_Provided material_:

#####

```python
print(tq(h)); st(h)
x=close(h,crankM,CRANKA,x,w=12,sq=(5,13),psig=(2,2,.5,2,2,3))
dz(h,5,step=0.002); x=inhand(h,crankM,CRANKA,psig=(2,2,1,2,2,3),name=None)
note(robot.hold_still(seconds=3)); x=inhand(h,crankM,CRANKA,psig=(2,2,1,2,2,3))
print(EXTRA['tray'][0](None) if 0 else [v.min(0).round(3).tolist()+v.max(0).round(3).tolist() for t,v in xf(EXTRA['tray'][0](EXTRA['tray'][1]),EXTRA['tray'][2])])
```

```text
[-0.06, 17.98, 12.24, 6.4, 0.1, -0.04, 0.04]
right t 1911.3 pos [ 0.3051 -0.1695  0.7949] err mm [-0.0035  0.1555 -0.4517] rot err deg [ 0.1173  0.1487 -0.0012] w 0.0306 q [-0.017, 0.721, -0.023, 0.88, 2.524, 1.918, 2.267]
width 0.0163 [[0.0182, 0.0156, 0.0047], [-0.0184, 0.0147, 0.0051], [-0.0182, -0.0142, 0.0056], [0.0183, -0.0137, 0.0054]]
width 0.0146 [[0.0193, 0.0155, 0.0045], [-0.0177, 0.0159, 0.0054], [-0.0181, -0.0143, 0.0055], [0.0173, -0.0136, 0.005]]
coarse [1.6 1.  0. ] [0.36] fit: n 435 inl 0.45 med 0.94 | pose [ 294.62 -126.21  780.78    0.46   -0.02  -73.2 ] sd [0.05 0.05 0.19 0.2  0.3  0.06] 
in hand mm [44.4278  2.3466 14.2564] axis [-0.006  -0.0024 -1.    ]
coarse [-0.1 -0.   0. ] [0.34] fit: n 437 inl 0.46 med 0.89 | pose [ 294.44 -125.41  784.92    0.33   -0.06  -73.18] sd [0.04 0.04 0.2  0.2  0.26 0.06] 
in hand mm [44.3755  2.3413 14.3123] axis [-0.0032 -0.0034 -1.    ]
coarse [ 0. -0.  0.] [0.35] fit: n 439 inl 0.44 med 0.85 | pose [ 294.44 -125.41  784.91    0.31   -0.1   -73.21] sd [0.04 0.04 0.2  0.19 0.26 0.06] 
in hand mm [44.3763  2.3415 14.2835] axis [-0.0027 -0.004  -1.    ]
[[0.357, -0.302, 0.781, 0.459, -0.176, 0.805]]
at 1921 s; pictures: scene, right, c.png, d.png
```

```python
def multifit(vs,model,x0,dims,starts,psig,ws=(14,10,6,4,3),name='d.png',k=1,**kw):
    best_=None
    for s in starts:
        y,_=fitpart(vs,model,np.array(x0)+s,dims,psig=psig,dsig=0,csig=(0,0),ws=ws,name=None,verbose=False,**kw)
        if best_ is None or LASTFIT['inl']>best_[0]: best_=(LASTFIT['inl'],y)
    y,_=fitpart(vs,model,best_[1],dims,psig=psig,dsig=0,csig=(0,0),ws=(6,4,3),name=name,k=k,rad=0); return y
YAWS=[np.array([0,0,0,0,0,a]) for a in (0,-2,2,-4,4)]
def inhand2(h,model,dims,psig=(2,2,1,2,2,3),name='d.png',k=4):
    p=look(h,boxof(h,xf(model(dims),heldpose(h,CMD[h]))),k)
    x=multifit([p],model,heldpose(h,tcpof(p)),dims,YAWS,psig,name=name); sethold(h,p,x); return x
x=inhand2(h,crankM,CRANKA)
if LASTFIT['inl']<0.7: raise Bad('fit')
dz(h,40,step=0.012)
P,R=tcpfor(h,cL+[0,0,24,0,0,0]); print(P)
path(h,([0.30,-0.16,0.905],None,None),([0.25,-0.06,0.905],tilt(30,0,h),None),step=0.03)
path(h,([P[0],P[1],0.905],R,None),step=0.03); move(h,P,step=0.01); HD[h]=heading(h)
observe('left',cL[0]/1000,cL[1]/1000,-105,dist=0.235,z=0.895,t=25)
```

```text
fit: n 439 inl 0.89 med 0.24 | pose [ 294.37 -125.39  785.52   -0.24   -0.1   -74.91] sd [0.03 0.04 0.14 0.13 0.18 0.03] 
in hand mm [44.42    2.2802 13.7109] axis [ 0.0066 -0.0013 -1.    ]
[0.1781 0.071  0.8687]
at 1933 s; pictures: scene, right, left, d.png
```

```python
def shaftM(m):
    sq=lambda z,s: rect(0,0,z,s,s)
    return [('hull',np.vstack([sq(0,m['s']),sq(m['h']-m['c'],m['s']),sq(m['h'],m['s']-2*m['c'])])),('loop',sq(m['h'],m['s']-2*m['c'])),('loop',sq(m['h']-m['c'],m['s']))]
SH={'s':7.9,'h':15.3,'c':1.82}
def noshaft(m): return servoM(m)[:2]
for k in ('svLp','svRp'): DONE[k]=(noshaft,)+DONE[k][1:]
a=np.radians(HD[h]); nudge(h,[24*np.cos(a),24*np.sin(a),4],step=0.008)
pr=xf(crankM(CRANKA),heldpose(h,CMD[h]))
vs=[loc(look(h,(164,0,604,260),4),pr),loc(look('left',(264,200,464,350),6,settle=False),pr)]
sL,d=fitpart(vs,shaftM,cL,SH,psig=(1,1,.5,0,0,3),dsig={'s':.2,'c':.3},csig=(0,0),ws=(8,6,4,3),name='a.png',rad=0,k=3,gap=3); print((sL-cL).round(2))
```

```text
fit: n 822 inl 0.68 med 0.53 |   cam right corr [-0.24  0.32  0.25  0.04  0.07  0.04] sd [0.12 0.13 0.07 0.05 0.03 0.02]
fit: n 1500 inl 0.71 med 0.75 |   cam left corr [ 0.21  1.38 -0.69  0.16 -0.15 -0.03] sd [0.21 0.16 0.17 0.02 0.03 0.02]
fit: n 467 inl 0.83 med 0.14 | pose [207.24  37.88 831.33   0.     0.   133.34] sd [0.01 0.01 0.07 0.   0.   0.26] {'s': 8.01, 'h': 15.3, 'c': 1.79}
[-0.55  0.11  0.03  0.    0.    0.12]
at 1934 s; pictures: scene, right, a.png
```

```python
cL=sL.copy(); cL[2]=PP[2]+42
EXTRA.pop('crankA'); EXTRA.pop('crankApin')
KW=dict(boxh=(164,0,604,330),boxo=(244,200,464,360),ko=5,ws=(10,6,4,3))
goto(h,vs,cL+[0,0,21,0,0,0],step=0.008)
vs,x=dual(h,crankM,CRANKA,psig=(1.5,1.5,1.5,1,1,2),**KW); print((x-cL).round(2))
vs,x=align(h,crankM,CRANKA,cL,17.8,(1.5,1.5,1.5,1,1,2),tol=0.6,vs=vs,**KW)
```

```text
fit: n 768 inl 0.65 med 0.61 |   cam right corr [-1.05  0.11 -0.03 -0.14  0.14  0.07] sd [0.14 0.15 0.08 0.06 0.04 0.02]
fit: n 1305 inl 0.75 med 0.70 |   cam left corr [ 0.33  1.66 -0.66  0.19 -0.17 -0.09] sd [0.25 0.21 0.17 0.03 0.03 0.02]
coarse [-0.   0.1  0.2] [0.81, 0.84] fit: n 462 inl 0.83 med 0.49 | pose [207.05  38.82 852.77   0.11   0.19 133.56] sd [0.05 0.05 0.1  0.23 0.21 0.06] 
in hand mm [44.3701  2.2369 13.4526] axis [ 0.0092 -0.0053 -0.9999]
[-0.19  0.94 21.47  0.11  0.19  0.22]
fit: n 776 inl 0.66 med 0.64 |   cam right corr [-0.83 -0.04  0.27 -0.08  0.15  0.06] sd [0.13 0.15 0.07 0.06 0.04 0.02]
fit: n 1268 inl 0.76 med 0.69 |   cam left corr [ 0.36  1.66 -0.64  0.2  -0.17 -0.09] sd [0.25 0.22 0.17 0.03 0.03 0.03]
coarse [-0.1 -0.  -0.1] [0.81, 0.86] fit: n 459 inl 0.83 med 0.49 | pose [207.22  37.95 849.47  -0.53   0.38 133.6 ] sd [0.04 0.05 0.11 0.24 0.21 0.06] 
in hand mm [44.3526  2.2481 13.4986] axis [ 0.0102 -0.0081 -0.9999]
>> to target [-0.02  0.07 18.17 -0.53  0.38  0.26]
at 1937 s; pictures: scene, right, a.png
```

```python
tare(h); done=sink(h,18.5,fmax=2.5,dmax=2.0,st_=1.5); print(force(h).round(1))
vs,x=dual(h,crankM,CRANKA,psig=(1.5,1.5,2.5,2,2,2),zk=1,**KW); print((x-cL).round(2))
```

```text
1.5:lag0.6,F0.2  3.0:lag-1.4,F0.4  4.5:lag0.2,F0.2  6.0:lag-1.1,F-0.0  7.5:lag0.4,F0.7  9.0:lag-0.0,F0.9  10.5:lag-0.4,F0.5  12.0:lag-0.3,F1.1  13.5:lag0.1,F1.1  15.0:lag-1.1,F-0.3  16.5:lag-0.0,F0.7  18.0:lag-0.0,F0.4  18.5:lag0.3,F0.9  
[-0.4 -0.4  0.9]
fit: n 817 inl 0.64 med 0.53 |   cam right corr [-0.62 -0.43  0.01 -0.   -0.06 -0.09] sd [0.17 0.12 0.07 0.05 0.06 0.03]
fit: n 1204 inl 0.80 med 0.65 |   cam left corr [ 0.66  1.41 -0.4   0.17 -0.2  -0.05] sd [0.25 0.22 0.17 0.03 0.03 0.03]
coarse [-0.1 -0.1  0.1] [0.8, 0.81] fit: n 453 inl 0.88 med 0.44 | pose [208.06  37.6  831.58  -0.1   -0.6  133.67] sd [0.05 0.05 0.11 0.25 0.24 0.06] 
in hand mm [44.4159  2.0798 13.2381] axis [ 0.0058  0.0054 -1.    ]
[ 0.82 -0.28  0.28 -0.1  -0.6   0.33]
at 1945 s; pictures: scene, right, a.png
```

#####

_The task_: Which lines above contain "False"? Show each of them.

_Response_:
        y,_=fitpart(vs,model,np.array(x0)+s,dims,psig=psig,dsig=0,csig=(0,0),ws=ws,name=None,verbose=False,**kw)
vs=[loc(look(h,(164,0,604,260),4),pr),loc(look('left',(264,200,464,350),6,settle=False),pr)]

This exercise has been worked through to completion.